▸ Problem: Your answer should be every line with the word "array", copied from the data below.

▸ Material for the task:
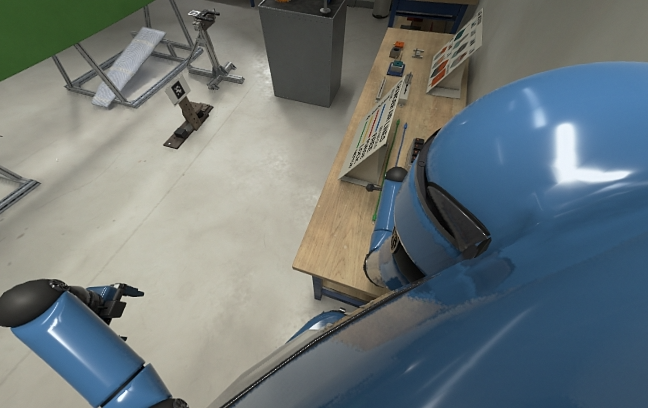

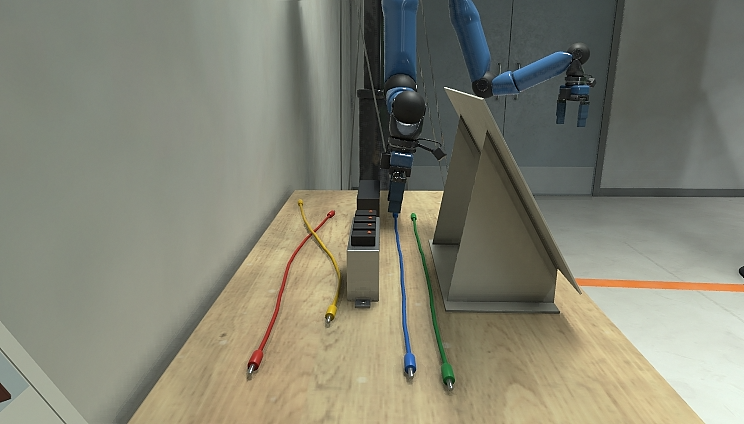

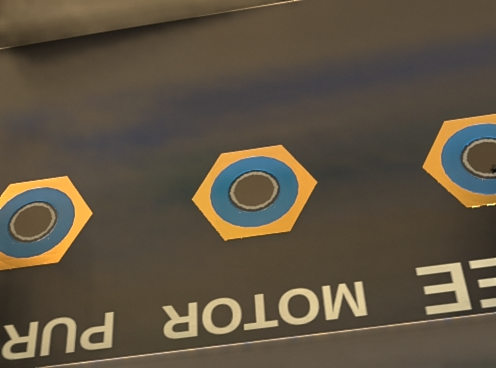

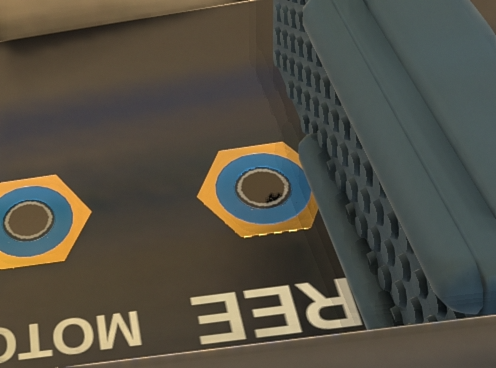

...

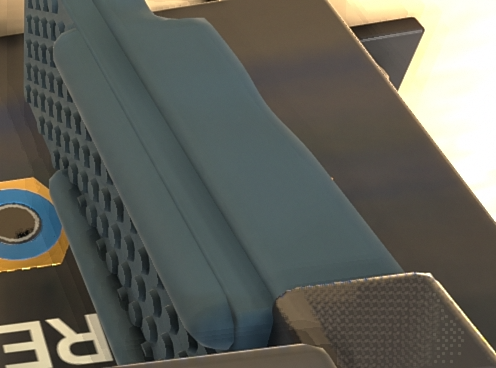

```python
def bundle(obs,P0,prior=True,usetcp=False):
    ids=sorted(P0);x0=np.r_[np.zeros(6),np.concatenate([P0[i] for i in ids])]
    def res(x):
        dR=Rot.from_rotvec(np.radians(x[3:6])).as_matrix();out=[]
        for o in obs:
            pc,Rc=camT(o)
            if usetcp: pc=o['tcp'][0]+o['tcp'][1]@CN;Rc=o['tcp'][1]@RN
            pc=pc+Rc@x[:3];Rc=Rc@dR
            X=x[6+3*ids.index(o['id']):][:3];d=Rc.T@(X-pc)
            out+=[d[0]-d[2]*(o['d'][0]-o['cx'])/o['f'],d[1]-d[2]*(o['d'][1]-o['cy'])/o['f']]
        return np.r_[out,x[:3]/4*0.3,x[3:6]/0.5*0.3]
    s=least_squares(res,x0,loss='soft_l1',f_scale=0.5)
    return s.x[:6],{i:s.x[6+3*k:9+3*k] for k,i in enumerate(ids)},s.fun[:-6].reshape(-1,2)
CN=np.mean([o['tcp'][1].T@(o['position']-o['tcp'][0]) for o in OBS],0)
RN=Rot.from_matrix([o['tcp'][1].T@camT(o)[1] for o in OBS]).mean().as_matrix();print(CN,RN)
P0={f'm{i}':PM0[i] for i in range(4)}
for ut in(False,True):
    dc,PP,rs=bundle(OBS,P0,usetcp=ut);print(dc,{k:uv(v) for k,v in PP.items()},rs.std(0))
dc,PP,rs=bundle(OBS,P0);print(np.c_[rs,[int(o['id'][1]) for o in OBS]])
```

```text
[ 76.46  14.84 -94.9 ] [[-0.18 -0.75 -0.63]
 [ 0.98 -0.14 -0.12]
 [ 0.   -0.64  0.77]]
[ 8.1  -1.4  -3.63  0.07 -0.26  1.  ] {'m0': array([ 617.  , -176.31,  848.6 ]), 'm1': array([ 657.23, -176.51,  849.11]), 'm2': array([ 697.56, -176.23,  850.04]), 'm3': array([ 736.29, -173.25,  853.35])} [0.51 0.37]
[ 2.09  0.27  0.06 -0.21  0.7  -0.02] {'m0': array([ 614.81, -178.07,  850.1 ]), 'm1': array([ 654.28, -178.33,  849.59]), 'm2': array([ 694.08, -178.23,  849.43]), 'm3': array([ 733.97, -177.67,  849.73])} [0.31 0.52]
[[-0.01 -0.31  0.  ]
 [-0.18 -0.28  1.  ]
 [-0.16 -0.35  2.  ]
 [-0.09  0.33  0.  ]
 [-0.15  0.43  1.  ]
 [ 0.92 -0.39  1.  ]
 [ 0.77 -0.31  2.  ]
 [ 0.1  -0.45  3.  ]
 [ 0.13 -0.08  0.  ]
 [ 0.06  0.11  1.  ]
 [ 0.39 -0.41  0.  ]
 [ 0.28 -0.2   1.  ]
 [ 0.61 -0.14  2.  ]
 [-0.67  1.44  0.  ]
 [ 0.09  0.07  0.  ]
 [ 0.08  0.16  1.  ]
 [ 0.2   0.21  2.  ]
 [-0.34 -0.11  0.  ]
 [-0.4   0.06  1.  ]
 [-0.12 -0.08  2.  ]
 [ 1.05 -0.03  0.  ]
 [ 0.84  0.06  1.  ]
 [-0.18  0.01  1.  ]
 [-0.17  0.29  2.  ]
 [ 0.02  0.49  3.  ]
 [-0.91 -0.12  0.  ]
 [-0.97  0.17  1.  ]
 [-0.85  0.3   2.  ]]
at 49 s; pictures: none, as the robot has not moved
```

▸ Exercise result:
[ 8.1  -1.4  -3.63  0.07 -0.26  1.  ] {'m0': array([ 617.  , -176.31,  848.6 ]), 'm1': array([ 657.23, -176.51,  849.11]), 'm2': array([ 697.56, -176.23,  850.04]), 'm3': array([ 736.29, -173.25,  853.35])} [0.51 0.37]
[ 2.09  0.27  0.06 -0.21  0.7  -0.02] {'m0': array([ 614.81, -178.07,  850.1 ]), 'm1': array([ 654.28, -178.33,  849.59]), 'm2': array([ 694.08, -178.23,  849.43]), 'm3': array([ 733.97, -177.67,  849.73])} [0.31 0.52]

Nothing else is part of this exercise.